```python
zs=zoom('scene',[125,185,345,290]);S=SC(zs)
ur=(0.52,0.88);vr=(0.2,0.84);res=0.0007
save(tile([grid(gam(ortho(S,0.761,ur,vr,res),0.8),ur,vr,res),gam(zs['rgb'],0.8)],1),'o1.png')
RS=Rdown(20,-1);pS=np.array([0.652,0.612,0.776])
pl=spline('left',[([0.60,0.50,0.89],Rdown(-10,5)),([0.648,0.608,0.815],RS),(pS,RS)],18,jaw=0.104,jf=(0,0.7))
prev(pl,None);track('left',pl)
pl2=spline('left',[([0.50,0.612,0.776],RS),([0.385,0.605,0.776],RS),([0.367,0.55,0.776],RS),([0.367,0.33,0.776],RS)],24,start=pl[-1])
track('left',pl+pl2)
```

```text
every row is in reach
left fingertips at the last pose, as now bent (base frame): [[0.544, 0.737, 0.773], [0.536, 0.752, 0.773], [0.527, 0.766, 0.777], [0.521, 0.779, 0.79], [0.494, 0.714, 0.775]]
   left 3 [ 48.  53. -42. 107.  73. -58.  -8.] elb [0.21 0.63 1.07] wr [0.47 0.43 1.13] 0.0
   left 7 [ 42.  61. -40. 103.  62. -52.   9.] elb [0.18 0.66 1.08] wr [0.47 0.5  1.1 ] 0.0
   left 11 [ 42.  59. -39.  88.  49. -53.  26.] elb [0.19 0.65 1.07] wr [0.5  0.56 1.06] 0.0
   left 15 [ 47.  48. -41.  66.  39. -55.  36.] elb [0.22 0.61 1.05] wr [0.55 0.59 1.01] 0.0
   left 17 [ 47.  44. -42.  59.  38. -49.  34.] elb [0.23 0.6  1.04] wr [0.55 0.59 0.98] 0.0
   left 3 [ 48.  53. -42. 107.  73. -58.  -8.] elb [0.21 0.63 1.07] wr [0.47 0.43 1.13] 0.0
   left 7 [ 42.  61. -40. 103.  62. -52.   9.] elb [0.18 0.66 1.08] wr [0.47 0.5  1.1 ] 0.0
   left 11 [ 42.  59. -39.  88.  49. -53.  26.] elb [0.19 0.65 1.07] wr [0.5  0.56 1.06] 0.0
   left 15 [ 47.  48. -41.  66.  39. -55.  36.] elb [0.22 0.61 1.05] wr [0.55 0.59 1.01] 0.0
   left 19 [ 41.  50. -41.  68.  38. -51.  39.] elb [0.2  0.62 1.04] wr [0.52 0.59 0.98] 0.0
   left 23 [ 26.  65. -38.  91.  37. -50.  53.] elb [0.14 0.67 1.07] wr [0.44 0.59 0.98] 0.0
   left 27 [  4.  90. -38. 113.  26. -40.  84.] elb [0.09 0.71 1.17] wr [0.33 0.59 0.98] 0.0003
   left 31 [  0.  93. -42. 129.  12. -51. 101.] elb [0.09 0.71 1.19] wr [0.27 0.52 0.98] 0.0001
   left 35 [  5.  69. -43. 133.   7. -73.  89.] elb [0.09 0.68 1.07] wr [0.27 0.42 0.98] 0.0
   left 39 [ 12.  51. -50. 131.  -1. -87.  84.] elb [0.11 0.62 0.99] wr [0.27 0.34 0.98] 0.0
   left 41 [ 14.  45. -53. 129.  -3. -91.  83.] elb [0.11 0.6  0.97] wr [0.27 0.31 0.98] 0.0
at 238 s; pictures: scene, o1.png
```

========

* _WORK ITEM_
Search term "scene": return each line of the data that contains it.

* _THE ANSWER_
zs=zoom('scene',[125,185,345,290]);S=SC(zs)
at 238 s; pictures: scene, o1.png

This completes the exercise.